The title of Carlsberg’s showpiece 1952 film continues to resonate across Carlsberg’s social media presence today. For example, the 170th anniversary celebrations of the brewery in 2017 spawned a number of short videos, one of which invites the viewer to Fly with Drones and Discover the Art that Comes from Beer.Footnote 47 This 80-second promotional film employs, as the title suggests, a pair of futuristic drones to transport the viewer through the galleries of Ny Carlsberg Glyptotek, the kinaesthetic sweep of the robots generating a compelling sense of the volumes and surfaces of the sculptures and marble columns as they unfold in space. Emerging from the roof of the museum and hovering over the Copenhagen skyline, the drones suggest the continued centrality of Carlsberg’s architectural and cultural legacy to the city and nation.
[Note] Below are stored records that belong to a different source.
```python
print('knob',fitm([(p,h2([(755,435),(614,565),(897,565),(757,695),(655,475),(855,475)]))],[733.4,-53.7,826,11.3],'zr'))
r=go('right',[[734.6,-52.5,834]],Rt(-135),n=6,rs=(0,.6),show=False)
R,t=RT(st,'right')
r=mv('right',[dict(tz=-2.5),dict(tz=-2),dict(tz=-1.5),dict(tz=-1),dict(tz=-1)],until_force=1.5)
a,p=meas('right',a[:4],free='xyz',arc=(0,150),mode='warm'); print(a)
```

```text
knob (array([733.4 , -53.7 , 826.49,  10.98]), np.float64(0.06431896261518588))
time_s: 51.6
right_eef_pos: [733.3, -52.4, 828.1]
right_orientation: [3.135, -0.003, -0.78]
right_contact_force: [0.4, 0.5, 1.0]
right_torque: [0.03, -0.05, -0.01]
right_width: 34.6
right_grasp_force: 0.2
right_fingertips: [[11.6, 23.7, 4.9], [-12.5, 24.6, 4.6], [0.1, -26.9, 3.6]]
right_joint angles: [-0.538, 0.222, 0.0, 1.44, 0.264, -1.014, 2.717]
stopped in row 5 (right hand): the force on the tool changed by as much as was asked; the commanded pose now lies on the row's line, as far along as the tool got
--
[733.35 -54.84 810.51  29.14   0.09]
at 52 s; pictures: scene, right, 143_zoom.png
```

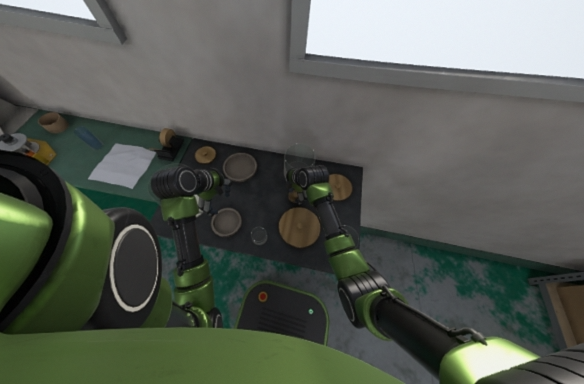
For the brewing company, the phrase “It All Comes from Beer” is a resonant and succinct marketing mantra, explaining the impact of the distinctive business model that ploughs profits back into science and art. But if we take the mantra seriously, following the travels of Dessau, Schmidt and others, and the films and paraphernalia they took with them, we can observe that in the encounters where the glasses clink, the work of cultural diplomacy—and indeed cultural mobility—gets done.

Perhaps we could go further and think of beer itself as a medium. Its chemical and biological instantiation carries textural, olfactory, and gustatory information to the consumer; the glasses that contain it are often inscribed with the logos of the manufacturers; and as we have seen, its consumption as an element in film-centred cultural diplomacy is hard to distil from its representation on screen as scientific process, cultural ritual, and multisensory experience. As a product for export in its own right, beer carried (and still carries) with it a diverse and heavy cultural ballast, shaping the image of Denmark abroad. And a key image that emerged from the screens of the 1930–1950s was of a nation at the cutting-edge of science and industry—in large part due to the tentacular reach of the large brewing companies, Carlsberg and Tuborg, pioneers in promoting their own philanthropic and scientific achievements on film and integrating them into the composite image of the nation that was, and is, exported, in a very material sense.